ふじた・あきなり 69年東京都生まれ。ヘアメイクアーティストから転身、皮革卸のクリエイティブディレクターとして活躍。18年9月から丸喜の取締役社長、21年度中に代表取締役へ就任予定。現職で日本流行色協会アドバイザリーボード、レザーソムリエ資格の講師、文化服装学院特任講師を担い、小売企業や大学等で皮革の正しい知識の普及に取り組む。

■丸喜

 71年創業、現会長の北沢保氏が義兄と丸喜商店を立ち上げ、婦人靴メーカーやデザイナーに向けて皮革の卸事業を展開。欧州製を中心とした、先見性の高い皮革の仕入れを強みとして事業を拡大、88年に株式会社化して丸喜を設立した。18年には皮革の業界ではまれな事業承継で次世代の経営者にバトンタッチし、早くから持続可能性を見据えた経営に取り組んでいる。日本の皮革産業で認知が進まなかった、国際環境基準LWG認証の皮革を率先して扱い、国内外のLWG認証タンナーとともに啓蒙(けいもう)・普及に努めている。今年8月に創業50周年を迎える。

《記者メモ》

 社長に就任したとき、丸喜の地方での知名度のなさを自覚して、これまでの人脈を生かして大阪や神戸のメーカーに声を掛けたという。結果、昨年は新規で20社ほどの取引が始まった。「この人と仕事をしてみたい」と思わせる藤田さんの魅力は、多様性を尊重し、個人や一企業がどういった可能性を持っているかを判断して商売をオーガナイズできることだ。保守的な考え方の強い皮革業界に身を置いても、「クリエイティブな仕事をしていきたい」姿勢を貫いたことが今につながっている。

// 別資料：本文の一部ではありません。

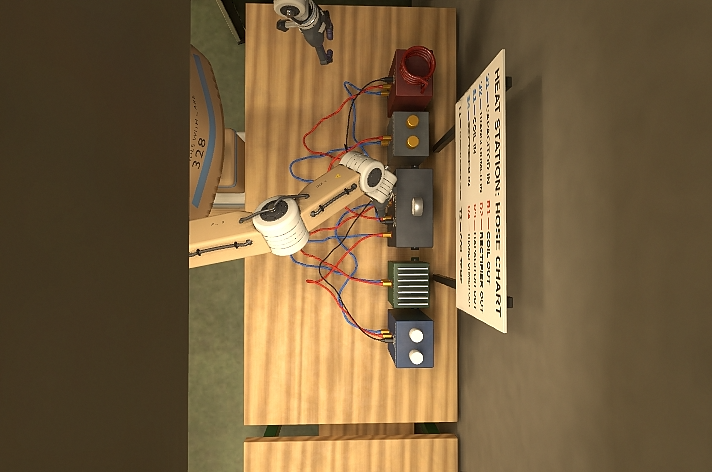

 現状の靴の国内消費で、革製と合成皮革製を合わせた国産の比率は1%もない。それを少しでも上げていきたいとの思いがある。前年と同じことをやっていては、縮小する一方。しかし、過去の成功を一度捨てて、発想を転換すれば、新しいものを生み出せるチャンスは広がる。その勇気を持つ意識を自分自身も心掛けたい。